Le Madri di Tiananmen chiedono al governo che parli sul massacro
Lettera aperta dei familiari degli uccisi nel massacro del 4 giugno 1989. Il Partito non risponde e attende che essi “muoiano” per sbarazzarsi del problema. Con l’avvicinarsi dell’anniversario, le famiglie sono sottoposte a controllo, isolamento, blocco del telefono, di internet e della posta.
Pechino (AsiaNews/Agenzie) – Le famiglie degli uccisi nel massacro di Tiananmen (4 giugno 1989), domandano a Pechino di rompere il silenzio e aprire con loro un dialogo sulla violenza operata dal governo.

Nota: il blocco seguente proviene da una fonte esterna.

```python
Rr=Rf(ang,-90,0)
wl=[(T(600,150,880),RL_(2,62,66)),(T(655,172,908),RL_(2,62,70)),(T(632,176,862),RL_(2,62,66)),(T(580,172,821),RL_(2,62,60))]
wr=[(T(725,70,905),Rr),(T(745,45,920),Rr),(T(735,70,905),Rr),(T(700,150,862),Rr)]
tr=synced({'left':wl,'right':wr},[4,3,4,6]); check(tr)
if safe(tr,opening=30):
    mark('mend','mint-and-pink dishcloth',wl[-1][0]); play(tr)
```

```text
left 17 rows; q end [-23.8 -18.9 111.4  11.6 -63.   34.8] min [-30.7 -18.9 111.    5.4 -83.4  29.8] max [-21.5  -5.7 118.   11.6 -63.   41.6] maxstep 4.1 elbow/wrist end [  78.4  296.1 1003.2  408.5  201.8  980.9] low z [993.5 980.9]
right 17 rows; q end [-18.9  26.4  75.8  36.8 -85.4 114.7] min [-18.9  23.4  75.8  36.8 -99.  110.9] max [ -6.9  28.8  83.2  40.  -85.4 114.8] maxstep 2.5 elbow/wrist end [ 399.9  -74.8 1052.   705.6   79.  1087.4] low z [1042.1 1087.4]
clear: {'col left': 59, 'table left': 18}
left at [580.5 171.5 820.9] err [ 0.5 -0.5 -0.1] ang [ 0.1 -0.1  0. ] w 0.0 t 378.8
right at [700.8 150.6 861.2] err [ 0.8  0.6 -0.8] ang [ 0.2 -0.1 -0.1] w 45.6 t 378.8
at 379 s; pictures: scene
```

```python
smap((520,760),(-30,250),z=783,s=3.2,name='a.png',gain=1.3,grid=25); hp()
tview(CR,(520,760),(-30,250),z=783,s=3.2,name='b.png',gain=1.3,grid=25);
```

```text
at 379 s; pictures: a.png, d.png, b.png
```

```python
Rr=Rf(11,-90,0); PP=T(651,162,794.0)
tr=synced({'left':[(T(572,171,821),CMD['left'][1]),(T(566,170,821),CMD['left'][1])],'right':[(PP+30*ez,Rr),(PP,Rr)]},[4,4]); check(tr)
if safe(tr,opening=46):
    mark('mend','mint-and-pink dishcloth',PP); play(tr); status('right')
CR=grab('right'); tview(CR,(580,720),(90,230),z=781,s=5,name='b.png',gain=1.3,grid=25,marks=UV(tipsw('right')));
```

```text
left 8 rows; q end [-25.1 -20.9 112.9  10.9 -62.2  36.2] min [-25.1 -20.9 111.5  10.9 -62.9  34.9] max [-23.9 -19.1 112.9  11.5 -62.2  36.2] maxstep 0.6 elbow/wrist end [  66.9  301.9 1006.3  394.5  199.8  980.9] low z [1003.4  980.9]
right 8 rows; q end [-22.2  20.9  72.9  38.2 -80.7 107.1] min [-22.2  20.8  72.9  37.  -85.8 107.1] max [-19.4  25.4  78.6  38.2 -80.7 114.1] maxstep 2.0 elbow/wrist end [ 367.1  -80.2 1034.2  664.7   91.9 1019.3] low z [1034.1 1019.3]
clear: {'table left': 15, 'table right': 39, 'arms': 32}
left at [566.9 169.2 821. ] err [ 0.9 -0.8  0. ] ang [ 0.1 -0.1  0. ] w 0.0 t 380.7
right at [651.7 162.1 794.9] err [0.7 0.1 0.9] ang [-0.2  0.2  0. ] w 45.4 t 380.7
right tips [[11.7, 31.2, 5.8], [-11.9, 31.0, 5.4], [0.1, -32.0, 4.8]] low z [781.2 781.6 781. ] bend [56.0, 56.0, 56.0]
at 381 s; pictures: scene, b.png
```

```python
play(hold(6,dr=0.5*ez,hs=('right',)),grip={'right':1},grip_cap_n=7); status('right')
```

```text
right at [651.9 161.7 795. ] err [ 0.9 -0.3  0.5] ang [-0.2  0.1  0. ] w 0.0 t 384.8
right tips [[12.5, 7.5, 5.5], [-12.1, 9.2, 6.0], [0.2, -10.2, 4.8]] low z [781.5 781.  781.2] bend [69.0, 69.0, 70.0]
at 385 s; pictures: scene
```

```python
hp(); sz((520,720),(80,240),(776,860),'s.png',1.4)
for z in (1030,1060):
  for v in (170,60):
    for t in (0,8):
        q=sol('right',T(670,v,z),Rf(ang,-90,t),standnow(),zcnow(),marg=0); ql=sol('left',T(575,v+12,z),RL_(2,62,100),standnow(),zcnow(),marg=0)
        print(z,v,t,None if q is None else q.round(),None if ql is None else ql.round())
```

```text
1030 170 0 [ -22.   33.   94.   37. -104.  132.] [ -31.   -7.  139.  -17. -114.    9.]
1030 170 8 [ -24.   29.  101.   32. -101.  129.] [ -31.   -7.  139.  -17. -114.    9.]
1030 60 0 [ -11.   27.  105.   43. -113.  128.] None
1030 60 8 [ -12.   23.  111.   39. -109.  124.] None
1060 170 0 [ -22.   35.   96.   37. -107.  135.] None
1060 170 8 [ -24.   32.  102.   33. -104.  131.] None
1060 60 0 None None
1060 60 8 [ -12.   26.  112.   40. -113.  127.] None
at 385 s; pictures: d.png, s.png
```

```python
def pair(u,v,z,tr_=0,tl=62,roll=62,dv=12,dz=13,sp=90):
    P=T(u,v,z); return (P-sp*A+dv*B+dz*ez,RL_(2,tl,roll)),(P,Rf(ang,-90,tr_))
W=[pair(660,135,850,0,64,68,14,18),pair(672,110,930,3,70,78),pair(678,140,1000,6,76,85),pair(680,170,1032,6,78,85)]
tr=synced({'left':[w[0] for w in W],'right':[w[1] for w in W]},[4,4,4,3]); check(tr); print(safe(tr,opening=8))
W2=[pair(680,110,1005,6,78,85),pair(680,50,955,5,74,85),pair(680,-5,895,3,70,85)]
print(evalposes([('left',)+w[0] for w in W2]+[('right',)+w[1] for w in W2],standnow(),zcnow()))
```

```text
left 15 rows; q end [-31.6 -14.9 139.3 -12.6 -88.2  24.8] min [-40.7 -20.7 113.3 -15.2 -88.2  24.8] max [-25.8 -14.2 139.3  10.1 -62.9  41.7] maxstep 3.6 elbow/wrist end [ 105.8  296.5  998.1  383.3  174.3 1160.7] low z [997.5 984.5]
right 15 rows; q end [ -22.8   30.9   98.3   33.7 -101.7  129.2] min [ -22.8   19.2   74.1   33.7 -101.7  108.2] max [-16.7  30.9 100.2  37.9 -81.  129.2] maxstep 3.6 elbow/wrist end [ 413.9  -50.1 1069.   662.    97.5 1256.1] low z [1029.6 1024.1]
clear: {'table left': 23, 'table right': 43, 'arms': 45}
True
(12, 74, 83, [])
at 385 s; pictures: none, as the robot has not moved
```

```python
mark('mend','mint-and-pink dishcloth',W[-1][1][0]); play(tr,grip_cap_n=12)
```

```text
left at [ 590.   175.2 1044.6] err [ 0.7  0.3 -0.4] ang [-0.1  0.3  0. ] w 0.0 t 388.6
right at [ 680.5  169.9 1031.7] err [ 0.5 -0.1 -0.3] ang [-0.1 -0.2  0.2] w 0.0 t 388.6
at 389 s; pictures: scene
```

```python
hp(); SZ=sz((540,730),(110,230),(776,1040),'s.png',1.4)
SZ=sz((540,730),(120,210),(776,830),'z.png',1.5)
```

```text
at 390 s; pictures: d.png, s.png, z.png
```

Come ogni anno, all’avvicinarsi dell’anniversario, un gruppo di 128 membri dell’associazione Madri di Tiananmen, ha diffuso una lettera aperta in cui si critica la leadership per non voler ascoltare le loro richieste di aprire un dialogo franco e aperto su quanto avvenuto la notte fra il 3 e il 4 giugno 1989. “Le autorità comuniste – dice la lettera – dovrebbero ascoltare la nostra voce, eppure non c’è alcuna risposta… Forse che davvero essi attendono che noi ci consumiamo, che moriamo, così che il problema sparisca?”.
Da aprile al giugno ’89, fino a un milione di giovani, operai, contadini, hanno manifestato in piazza Tiananamen domandando la fine della corruzione e la democrazia. La notte fra il 3 e il 4 giugno l’esercito cinese è intervenuto con carri armati e armi da fuoco per “liberare la piazza”, occupata ormai da mesi. Centinaia e forse migliaia di giovani sono stati uccisi o stritolati, altri colpiti nelle vie adiacenti alla piazza. Per il Partito comunista, il movimento è stato una “ribellione controrivoluzionaria”, pur essendo stato un movimento non violento.
Con l’andare degli anni, di fronte alle critiche delle Madri di Tiananmen, che domandano la revisione del giudizio sui loro figli da “controrivoluzionario” a “patriota”, il governo ha fatto valere l’interpretazione del “male minore”: la soppressione del movimento dell’89 è stata necessaria per portare alla Cina tutto il benessere di oggi.
La lettera invece afferma: “Dal sangue e dalle lacrime, siamo giunti a capire che il 4 giugno non è solo un male per ogni famiglia, ma per l’intera nazione”.
Il gruppo chiede anche la fine della persecuzione contro i suoi membri. Ormai, per periodi sempre più lunghi durante l’anno, le famiglie sono seguite da poliziotti, isolate e controllate a casa, i loro telefoni tagliati, le connessioni internet azzerate, la loro posta requisita.